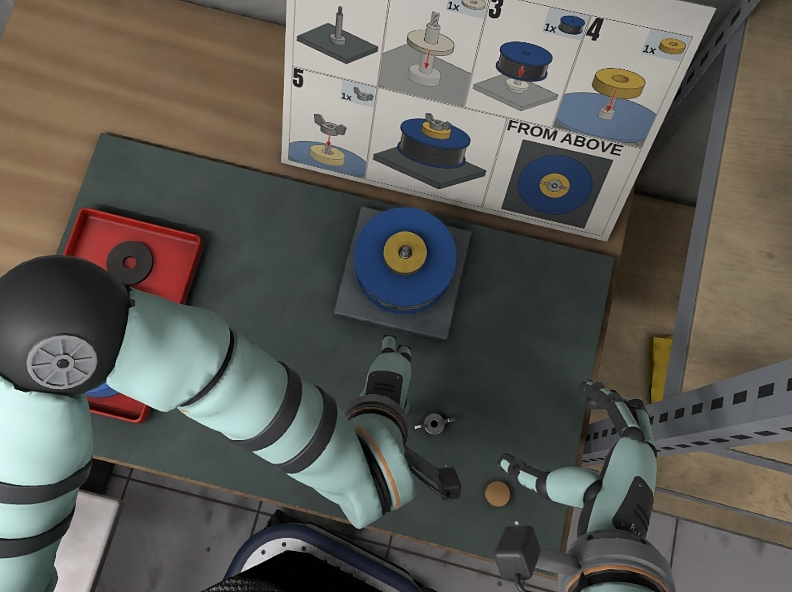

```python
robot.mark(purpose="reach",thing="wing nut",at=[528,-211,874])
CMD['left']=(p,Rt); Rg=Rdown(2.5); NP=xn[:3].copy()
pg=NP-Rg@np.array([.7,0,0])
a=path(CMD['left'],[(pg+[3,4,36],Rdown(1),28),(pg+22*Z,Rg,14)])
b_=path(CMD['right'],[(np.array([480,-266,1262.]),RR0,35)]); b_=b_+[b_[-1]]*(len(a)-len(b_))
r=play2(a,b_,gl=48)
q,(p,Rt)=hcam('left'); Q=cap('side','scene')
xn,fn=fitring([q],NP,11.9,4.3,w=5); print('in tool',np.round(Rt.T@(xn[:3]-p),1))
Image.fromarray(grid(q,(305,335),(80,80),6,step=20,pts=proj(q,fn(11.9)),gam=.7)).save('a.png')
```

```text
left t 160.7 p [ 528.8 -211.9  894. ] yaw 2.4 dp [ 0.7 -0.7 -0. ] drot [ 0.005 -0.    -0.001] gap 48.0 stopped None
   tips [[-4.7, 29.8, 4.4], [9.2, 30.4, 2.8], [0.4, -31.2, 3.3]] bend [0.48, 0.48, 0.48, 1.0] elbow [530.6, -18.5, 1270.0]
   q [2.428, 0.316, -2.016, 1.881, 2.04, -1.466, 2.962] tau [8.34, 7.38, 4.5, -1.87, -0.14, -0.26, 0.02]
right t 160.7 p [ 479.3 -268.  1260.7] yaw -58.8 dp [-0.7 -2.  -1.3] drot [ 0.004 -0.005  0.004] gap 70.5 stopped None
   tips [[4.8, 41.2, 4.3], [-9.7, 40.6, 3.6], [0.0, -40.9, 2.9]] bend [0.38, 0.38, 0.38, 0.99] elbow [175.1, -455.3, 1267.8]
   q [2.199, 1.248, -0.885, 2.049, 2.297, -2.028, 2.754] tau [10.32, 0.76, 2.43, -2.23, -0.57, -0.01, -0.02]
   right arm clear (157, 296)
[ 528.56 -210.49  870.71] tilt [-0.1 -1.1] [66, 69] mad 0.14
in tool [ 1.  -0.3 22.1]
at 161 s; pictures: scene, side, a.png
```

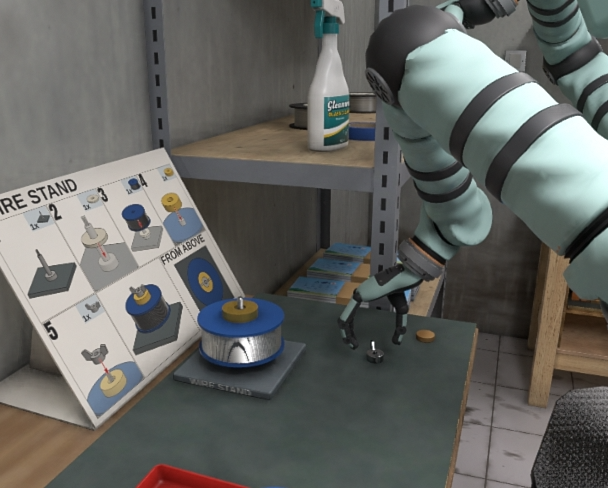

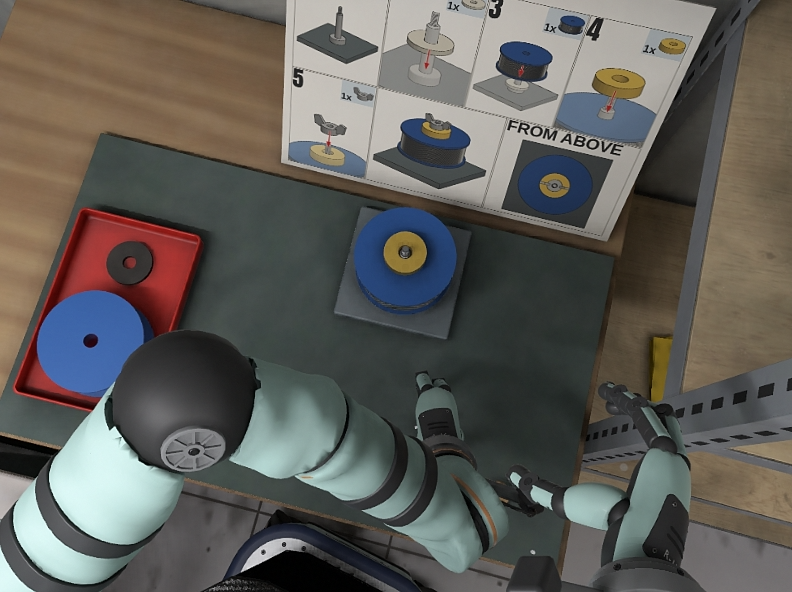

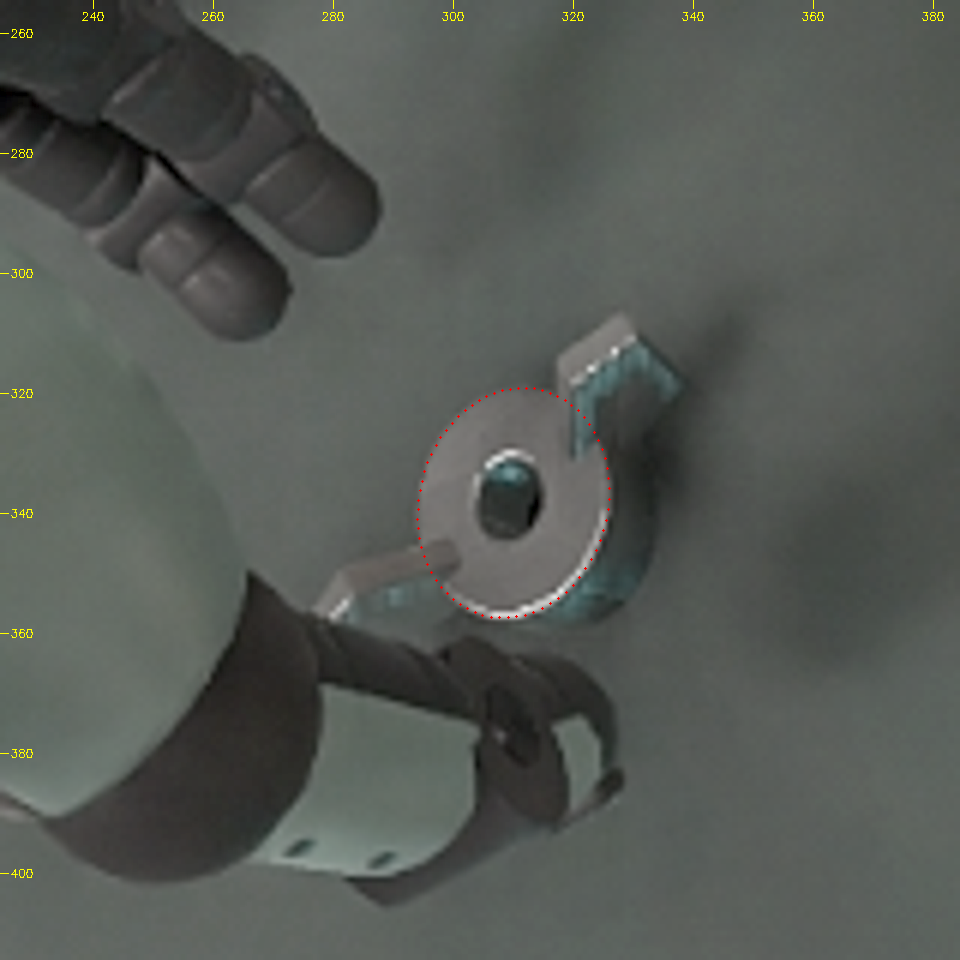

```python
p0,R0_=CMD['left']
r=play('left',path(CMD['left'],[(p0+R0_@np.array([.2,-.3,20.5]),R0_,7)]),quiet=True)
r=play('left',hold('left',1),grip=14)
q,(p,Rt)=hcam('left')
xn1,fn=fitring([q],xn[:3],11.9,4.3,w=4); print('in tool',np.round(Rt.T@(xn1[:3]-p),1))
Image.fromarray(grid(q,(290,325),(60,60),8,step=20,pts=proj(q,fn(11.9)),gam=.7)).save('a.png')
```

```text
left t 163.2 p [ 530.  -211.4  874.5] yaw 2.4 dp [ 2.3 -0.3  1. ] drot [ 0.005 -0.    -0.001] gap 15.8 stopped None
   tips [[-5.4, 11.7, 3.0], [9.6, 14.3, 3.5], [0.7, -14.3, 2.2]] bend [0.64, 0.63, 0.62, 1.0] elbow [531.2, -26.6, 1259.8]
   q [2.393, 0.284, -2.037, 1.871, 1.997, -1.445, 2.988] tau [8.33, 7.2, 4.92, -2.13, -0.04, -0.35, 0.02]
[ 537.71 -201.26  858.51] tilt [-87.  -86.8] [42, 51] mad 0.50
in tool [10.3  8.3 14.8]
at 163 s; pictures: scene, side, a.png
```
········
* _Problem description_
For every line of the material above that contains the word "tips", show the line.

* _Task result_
   tips [[-4.7, 29.8, 4.4], [9.2, 30.4, 2.8], [0.4, -31.2, 3.3]] bend [0.48, 0.48, 0.48, 1.0] elbow [530.6, -18.5, 1270.0]
   tips [[4.8, 41.2, 4.3], [-9.7, 40.6, 3.6], [0.0, -40.9, 2.9]] bend [0.38, 0.38, 0.38, 0.99] elbow [175.1, -455.3, 1267.8]
   tips [[-5.4, 11.7, 3.0], [9.6, 14.3, 3.5], [0.7, -14.3, 2.2]] bend [0.64, 0.63, 0.62, 1.0] elbow [531.2, -26.6, 1259.8]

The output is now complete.